Grief comes in all forms. It came to me, without invitation, last fall when I lost my dear husband and the life I loved. Nearly one year later, despite my many invitations, Grief has yet to leave. Instead, he’s unpacked, strewn his things carelessly all over the house, propped his feet up on the couch, and defiantly says, “Yeah, that’s right, and what are you gonna do about it?”
Our society provides a cultural road map for managing this mangy houseguest. When someone we love dies, whether it’s unexpected or not, there are certain things we can depend on. Funerals are planned, eulogies are read, stories are shared, memories preserved, and love and support envelop those left behind.
But I didn’t lose my husband to death.
Like many women today, I lost my husband to the realization of his double life. A life so carefully curated online, with legal pick-your-partner pages available for a small membership fee. Uncovering this broke me in two. Two lives: his and ours. My life “before discovery” (which was pretty much the best life I could ever have hoped for) and the one “after discovery” (which was pretty much a complete living nightmare). I know the sound the Titanic must have made as it broke into two that night it hit the iceberg and sank. It came up from the depths of my belly the night I found my husband’s double life, a life with many, many, many betrayals with many women.
I didn’t have the luxury of an immediate and structured grieving period.
Since my beloved did not die, I didn’t have the luxury of an immediate and structured grieving period. Our marriage of twenty years died, and I was left to grieve not only my present but my future, and a now unknown past as well. With three confused and heartbroken children to care for, I knew I had to keep my head above water, lest we all gone down with the proverbial ship. Without the societal milestones we use to heal our grief after the death of a loved one, I was left to chart my own course. I read and I read and I read. I watched every single SuperSoul Sunday ever made. I wrote to authors. I devoured TED talks. I prayed and meditated daily—and still do. All of this to help my mind process, and maybe someday understand, how and why this all happened.
In this quest for information, looking for “my people,” or someone, anyone with a road map for ambiguous grieving, I have learned so much. Most importantly, I have learned that I CAN DO THIS.
Loss through betrayal is nothing short of devastating.
There is a way back to joy. It may not be with the same road map we use to navigate grief through death, but some of it overlaps. I couldn’t have a funeral for my (once) dear husband, but I did have a funeral for my marriage. That kind of “tweaking” began to help me heal, as did connecting with others grieving my kind of grief. Loss through betrayal is nothing short of devastating. Having to see, hear, or communicate with the person who has betrayed you, and navigating all that comes with such interactions, risks opening the wound every time. But I’m learning that just knowing that reminds me it doesn’t have to be that way.

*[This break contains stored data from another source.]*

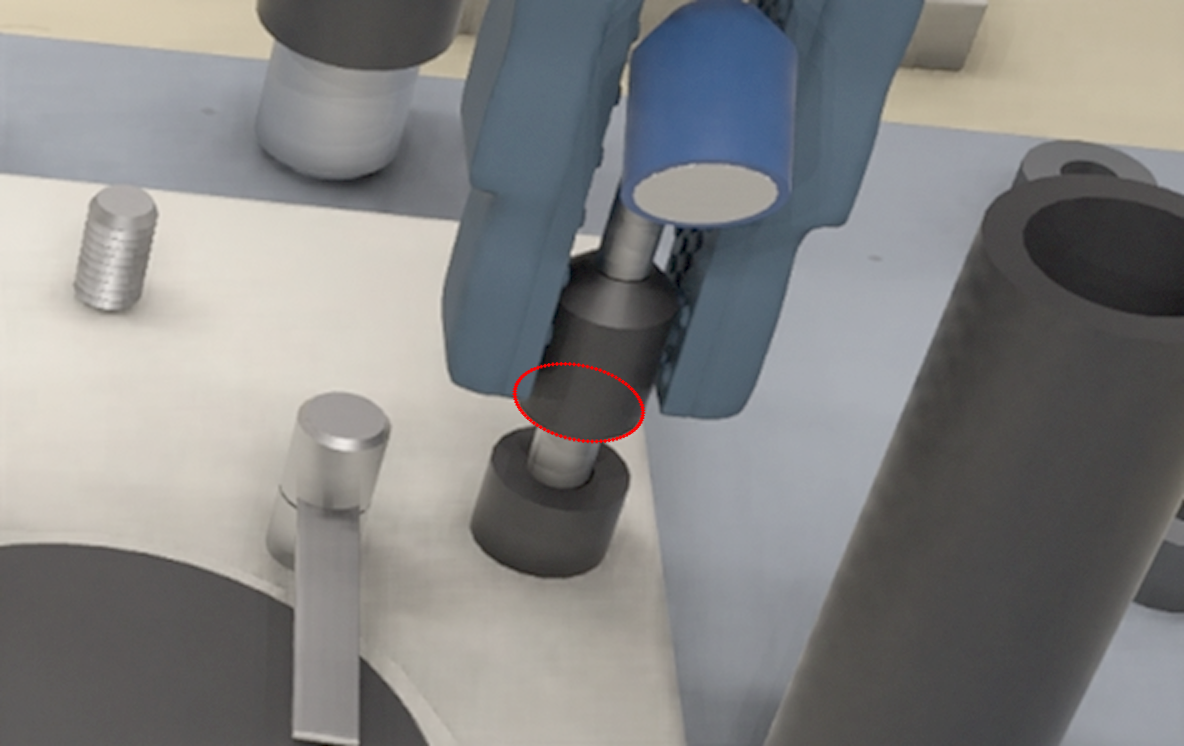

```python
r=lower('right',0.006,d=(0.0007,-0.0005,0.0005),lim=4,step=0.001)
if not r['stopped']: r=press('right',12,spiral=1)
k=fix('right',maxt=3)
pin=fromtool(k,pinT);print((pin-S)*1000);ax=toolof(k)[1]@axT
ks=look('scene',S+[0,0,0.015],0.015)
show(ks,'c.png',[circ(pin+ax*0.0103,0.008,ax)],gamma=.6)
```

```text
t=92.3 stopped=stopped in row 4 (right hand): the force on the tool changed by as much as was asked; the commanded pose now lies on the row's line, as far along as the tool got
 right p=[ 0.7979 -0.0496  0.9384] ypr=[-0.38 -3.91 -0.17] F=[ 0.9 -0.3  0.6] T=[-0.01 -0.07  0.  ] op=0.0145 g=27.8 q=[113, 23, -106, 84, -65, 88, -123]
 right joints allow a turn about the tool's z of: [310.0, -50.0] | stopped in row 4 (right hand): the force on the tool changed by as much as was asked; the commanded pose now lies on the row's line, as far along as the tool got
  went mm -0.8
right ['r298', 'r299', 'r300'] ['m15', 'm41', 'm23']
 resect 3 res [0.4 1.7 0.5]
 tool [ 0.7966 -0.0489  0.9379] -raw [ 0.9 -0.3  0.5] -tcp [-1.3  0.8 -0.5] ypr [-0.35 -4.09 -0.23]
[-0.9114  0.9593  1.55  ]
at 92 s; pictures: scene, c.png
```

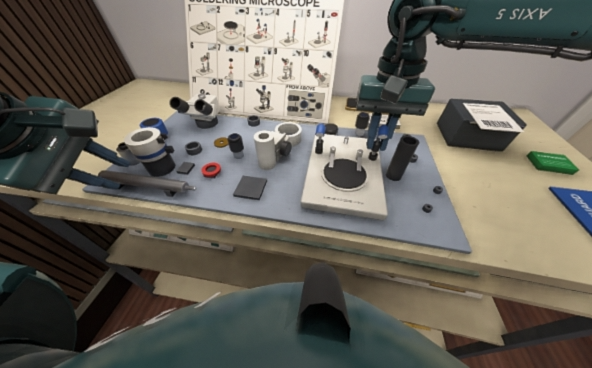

By finding others who share this grief, I am not wallowing, I am healing. I feel it. I don’t have the map, and I know it won’t be easy.

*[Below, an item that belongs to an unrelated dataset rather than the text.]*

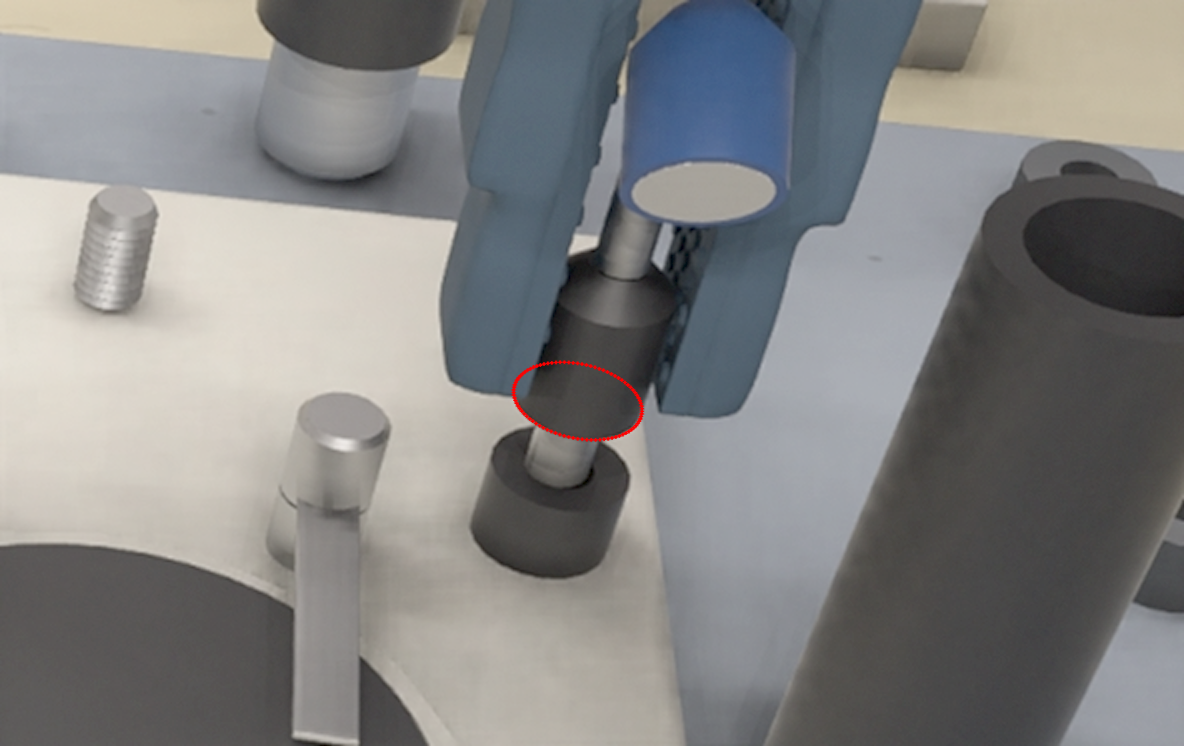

By living in the truth of what happened and not lying or covering up; by not shrinking or isolating; by finding others who share this grief, I am not wallowing, I am healing. I feel it. I don’t have the map, and I know it won’t be easy. What I do know is who I am. I know I am strong but flexible, humble and generous. I am deeply rooted with branches of blessings surrounding me. Grief has overstayed his visit. I am done living in the dirt. I feel it coming. I look to the trees as my anchor, a message from Mother Nature about what we endure in life. I look at them and I feel I’m changing, I’m rerooting, rising up stronger than before.